Hello all, I am new to these forums but think they could be really useful. I have had quite an odd last three months and I don't think any of it has sunk in yet. I wonder if it ever will. Being only 32 I never thought this could ever happen to me.
I felt a lump in my right breast in September, got it checked by a doc beginning of October and was sent for scan, mammogram and a biopsy. The biopsy found non invasive DCIS (precancerous cells) and so I had a WLE on 6/11/12. The pathology results on this showed invasive cancer cells with an unhealthy margin around it. The cancer was grade 3 and measured about 25mm.
I was advised I could either have another WLE to remove the DCIS or a mastectomy with immediate reconstruction. I decided on the latter and this was done on 6/12/12. Almost 4 weeks on I still have a bit of pain and I am only just starting to drive but I have been told that all the cancer was removed with the initial WLE and nothing had spread to the nodes.
I do though have to 4-5 months of chemo every three weeks followed by Herceptin and 5 yrs of Tamoxifen. I have my initial consultation for this on 7/1. I don't think I'm too worried about losing my head hair, more my eyebrows etc.
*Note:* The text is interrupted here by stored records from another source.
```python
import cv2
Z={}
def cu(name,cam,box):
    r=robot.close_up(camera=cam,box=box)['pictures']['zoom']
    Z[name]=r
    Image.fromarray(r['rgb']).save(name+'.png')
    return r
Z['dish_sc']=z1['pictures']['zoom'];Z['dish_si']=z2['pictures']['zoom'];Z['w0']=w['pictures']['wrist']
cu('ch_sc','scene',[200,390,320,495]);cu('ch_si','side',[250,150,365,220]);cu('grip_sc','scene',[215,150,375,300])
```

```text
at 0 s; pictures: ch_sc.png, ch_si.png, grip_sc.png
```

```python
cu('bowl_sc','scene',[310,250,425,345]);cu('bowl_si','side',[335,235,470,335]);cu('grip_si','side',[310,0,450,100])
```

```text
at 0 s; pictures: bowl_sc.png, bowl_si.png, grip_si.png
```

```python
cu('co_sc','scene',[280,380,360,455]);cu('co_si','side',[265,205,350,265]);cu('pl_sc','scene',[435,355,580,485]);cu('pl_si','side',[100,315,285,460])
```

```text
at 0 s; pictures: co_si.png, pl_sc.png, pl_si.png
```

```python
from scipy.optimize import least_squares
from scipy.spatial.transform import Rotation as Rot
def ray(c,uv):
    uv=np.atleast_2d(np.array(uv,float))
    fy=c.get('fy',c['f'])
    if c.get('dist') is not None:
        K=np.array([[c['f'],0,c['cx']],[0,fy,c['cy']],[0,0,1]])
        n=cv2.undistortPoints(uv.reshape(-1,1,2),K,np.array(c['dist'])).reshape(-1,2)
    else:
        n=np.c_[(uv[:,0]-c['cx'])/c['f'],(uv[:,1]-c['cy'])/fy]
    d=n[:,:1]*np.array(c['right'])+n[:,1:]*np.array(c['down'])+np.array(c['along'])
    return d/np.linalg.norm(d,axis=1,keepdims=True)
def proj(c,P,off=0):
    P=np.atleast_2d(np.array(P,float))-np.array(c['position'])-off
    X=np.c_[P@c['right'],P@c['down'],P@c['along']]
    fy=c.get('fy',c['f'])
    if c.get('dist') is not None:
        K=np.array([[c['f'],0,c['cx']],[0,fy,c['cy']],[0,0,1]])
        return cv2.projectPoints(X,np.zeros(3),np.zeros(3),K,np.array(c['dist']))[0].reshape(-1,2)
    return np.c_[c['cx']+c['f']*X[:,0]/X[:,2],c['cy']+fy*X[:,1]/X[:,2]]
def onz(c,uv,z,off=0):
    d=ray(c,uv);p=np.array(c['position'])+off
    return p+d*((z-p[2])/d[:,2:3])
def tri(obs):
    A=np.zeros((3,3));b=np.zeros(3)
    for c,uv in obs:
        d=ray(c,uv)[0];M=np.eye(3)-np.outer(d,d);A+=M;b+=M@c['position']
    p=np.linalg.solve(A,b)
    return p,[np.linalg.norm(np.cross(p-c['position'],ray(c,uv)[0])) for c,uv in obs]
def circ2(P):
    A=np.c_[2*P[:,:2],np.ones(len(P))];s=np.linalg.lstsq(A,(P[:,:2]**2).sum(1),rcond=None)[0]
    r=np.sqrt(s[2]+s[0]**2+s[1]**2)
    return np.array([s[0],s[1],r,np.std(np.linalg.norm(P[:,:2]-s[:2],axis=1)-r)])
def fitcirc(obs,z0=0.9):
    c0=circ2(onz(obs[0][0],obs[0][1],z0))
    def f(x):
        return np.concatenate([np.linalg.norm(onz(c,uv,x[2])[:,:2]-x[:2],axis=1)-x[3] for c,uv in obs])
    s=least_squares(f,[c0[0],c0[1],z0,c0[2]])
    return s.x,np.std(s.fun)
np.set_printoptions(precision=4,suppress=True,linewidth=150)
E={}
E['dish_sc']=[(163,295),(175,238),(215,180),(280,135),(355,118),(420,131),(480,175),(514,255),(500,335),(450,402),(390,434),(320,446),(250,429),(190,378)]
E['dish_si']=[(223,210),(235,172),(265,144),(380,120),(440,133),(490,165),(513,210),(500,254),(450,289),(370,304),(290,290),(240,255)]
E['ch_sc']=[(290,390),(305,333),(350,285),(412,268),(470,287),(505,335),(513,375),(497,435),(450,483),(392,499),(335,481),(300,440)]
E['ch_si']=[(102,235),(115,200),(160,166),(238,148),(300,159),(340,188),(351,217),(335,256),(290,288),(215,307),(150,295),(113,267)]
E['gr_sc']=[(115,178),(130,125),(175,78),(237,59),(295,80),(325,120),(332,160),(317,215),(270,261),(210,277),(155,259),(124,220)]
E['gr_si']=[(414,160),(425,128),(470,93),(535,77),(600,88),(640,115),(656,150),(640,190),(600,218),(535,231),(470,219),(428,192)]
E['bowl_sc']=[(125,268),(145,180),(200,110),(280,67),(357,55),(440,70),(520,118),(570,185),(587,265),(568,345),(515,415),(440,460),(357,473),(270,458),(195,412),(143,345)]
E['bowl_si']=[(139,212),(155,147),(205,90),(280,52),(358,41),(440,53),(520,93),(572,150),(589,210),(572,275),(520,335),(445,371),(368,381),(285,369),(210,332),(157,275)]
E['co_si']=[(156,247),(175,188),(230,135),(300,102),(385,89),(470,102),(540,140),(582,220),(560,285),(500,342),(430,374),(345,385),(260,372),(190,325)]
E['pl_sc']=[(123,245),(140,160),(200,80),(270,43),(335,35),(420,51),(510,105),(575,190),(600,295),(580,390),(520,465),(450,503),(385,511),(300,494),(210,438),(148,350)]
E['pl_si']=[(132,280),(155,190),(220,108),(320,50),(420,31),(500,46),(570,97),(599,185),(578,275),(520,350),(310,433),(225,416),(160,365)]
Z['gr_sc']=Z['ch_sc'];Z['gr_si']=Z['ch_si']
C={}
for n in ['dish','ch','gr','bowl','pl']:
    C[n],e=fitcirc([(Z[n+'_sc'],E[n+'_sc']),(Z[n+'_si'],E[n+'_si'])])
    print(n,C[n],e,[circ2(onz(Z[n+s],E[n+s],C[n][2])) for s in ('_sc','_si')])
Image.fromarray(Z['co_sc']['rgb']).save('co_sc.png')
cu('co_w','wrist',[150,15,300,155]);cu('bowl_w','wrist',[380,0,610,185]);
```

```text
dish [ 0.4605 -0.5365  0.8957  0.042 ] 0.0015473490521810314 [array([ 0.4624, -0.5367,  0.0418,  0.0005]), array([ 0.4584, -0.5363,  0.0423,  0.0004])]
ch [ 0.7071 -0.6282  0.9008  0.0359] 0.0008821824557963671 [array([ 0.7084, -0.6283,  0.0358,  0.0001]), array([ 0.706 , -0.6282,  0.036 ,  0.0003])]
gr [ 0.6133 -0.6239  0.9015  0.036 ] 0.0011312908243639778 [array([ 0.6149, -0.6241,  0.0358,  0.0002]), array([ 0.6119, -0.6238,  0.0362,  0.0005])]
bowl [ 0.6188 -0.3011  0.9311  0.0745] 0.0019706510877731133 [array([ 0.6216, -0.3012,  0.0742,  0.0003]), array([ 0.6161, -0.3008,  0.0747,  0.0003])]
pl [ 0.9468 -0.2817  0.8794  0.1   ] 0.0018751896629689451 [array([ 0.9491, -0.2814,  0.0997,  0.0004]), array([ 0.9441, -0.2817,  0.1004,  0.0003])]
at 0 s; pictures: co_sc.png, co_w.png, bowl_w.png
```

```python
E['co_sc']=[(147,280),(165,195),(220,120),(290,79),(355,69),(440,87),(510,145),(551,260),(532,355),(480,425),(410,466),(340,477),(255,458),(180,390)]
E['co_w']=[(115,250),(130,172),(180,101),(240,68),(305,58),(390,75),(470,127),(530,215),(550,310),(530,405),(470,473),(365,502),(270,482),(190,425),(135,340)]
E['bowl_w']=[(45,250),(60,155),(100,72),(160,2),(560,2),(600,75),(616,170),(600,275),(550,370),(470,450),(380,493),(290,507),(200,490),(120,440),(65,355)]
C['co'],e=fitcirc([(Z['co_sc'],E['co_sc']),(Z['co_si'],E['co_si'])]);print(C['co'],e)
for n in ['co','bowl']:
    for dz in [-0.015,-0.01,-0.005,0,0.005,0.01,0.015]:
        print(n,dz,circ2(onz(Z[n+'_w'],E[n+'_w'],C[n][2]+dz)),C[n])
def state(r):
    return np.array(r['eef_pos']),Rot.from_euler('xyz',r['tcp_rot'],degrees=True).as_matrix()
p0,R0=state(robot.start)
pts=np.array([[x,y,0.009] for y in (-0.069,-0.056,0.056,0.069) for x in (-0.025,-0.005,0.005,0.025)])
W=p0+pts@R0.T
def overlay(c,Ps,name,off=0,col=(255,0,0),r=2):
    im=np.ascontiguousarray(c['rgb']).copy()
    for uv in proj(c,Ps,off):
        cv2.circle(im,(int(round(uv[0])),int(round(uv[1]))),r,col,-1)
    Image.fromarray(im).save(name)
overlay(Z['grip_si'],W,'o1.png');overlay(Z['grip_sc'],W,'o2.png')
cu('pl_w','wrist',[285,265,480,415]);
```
I am also dreading the knowing looks from people when out and about.
Like I said earlier I am struggling to acknowledge that this happening to me. I feel like I should have been sooo ecstatic when I was told the cancer was gone but I never really acknowledged I had it in the first place so this was difficult. I guess I'm just numb to the emotions, maybe this is a good thing?? This may be what is keeping me so strong. I have 2 young girls so I need to be!
Anyway, I enough about me, I would be interested to hear other people's opinions on cold caps as my hospital offers this.
Thanks and good luck to anyone starting treatment this month.